Trial data reportedly holding up Amgen's plans to acquire Onyx
SOUTH SAN FRANCISCO—Those "unnamed sources" who are "close to the deal" are speaking to various media outlets again about the potential acquisition of Onyx Pharmaceuticals Inc. by Amgen Inc. And this time, they say a deal is close, but that Onyx's unwillingness to give over clinical trial data for European approval of Kyprolis is what's hanging things up.
At the crux of the matter is that Onyx doesn't have data for the blood-cancer treatment because the trial is still in process, but Amgen wants to see where things are at so that it can better gauge the potential future market value of Kyprolis. Onyx doesn't want to ask for early data out, though, reportedly out of concern that doing so might cause delays in future approval of the drug.

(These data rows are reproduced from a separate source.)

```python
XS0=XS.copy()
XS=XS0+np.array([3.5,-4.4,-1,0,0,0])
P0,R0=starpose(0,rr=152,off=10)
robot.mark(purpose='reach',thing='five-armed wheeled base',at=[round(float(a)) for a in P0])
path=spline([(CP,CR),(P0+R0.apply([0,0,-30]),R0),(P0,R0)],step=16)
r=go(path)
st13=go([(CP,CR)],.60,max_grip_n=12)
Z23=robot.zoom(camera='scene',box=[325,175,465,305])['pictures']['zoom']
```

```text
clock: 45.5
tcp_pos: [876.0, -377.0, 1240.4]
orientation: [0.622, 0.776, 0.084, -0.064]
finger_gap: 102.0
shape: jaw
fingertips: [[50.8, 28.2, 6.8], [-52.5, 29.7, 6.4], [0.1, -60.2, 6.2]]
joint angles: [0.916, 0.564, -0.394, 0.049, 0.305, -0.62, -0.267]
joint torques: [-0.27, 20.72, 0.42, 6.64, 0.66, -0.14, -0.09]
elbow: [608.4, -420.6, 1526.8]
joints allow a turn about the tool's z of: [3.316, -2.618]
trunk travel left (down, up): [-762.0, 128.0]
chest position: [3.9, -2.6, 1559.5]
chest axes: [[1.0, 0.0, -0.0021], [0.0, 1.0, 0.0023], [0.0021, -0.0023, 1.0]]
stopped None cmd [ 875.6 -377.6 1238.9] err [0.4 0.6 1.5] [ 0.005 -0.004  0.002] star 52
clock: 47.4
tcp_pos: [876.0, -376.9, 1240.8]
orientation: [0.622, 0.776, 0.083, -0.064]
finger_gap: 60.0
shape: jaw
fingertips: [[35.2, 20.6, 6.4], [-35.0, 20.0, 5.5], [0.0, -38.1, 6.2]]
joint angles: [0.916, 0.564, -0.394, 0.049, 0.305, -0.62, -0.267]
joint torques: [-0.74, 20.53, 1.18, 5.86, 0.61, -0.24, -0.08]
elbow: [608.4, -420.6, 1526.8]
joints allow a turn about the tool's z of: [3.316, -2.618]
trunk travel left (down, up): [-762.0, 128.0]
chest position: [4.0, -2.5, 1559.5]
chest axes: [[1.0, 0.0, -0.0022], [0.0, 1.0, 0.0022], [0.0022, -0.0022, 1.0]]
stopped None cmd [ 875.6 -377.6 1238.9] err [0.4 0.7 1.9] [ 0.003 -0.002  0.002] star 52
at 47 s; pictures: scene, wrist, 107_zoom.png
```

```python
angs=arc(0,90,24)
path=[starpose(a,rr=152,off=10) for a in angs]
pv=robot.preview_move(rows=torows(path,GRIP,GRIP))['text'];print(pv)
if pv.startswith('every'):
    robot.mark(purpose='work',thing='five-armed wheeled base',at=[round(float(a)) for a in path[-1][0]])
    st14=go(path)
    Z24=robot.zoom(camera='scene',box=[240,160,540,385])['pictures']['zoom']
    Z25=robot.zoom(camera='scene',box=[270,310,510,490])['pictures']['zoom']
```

Data from the trial aren't due to come out until the first half of 2014.
Although talks of the acquisition are said to have "stalled" over this issue, the inside sources do indicate that Onyx is agreeable to a current offer of $130 per share, which would make for a roughly $9.5 billion deal. That's a 50 percent premium, more or less, over where Onyx's shares were selling for when news of a potential acquisition became public knowledge in late June.
Whether this sticking point will derail a deal remains to be seen, but Onyx already has a track record with some $362 million in 2012 in revenue from Nexavar (for liver and kidney cancer) and Stivarga (for stomach cancer), both of which it is selling in partnership with Bayer AG
Analysts have estimated that revenue from Kyprolis could grow to $2.4 billion by 2019.